Legare gli stipendi al costo della vita: è l’obiettivo del disegno di legge che la Lega ha presentato in Senato. Tanto è bastato perché tornasse ad aleggiare lo spettro delle cosiddette gabbie salariali, il sistema di calcolo delle retribuzioni che legava queste ultime al costo della vita in un determinato luogo e che fu definitivamente superato a fine anni ‘70.
È così? Probabilmente no, ma la proposta avanzata dalla Lega deve riaccendere i riflettori sulle enormi differenze salariali tra Sud e Nord che, dati Svimez alla mano, si attestano addirittura sul 20%. Parliamo, dunque, dal ddl appena presentato. Il suo obiettivo è quello di legare non l’intera retribuzione, ma i soli trattamenti economici accessori al costo della vita nella città in cui tanto i dipendenti pubblici quanto quelli privati svolgono l’attività lavorativa. In questo modo, secondo i proponenti, si scongiurerebbe il pericolo di ripiombare nelle gabbie salariali e si preserverebbe il principio della parità retributiva.

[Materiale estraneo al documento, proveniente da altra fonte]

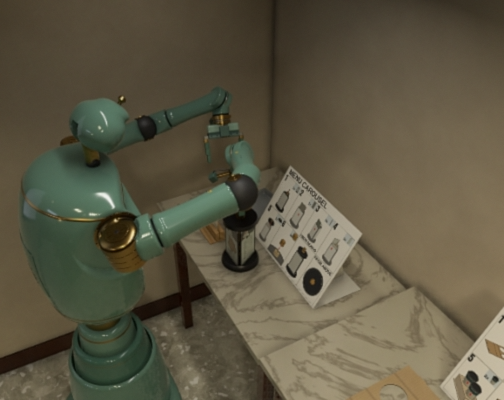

Rassicurazioni, queste ultime, che non bastano alla sinistra e ai sindacati, secondo i quali il ddl depositato dalla Lega aumenterà ulteriormente i divari tra Nord e Sud e sminuirà notevolmente il ruolo delle sigle nell’ambito della contrattazione collettiva nazionale.
Non c’è che dire: il ddl obiettivamente ricorda le gabbie salariali. Però, come ha opportunamente sottolineato Giuliano Cazzola sulle pagine del Quotidiano del Sud, se le zone salariali sono un capitolo chiuso della storia italiana, la questione dei differenziali retributivi resta e va affrontata in forme nuove e differenti.

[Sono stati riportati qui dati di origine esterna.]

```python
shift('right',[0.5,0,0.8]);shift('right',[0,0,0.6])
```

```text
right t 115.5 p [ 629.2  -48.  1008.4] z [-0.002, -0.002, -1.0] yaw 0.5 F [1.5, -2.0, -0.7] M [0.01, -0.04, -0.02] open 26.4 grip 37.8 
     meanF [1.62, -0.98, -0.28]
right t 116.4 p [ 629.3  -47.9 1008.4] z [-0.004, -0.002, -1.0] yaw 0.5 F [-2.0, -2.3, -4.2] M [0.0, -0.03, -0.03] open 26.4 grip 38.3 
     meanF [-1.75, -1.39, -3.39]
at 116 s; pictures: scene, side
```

I dati, d’altra parte, lo confermano. A Milano è considerata povera una famiglia con uno stipendio netto di 1.700 euro al mese, mentre a Palermo quella soglia si abbassa a 1.300. Un’indagine condotta da applavoro.it fotografa la situazione in maniera ancora più nitida. A Bologna un commesso ha un salario medio di 1.232 euro al mese, a Bari non si va oltre i 988. A Torino un agente di commercio incassa 2.477 euro netti al mese, a Bari la media è di soli 1.641. Nei call center di Milano si guadagnano mille euro al mese, a Bari non più di 589. Così le differenze retributive che Svimez quantifica nel 20% arrivano a sfiorare addirittura i 40 punti. Ecco perché proposte come quella di cui si discute in queste ore, per quanto discutibili, non vanno stroncate a priori; piuttosto devono contribuire a ridestare l’attenzione su certi problemi e a stimolare il dibattito sulle soluzioni, ricordando che al Sud non servono uguaglianze forzate e ideologiche che alla prova dei fatti si rivelano insostenibili per la sua economia.

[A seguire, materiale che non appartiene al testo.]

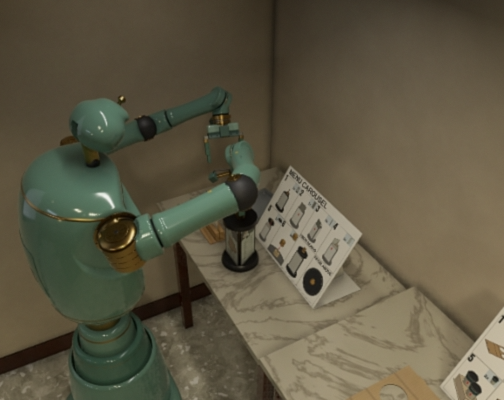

Come si potrebbe intervenire, dunque, sulla questione delle differenze retributive? Nell’ambito del dibattito sul salario minimo, un giuslavorista autorevole come Pietro Ichino ha proposto di definire quest’ultimo in base al potere d’acquisto della moneta, così da escludere il ritorno alle famigerate gabbie. Può essere una soluzione, ma non bisogna ignorare altri elementi. Secondo Bankitalia, infatti, l’origine delle enormi differenze retributive tra Nord e Sud va ricercata in due caratteristiche dell’economia meridionale: l’alto tasso di disoccupazione, che abbassa i salari costringendo tante persone ad accettare paghe da fame, e il tipo di impiego, visto che dove scarseggiano le grandi imprese sono più frequenti lavori meno qualificati e quindi meno retribuiti. Per tutti questi motivi l’imperativo categorico è sostenere l’imprenditoria meridionale, stimolando gli investimenti e agevolando le assunzioni nella parte del Paese più depressa. Le gabbie salariali della Lega possono aspettare. Ciò che non può più attendere sono misure strutturali capaci di rafforzare l’economia del Mezzogiorno.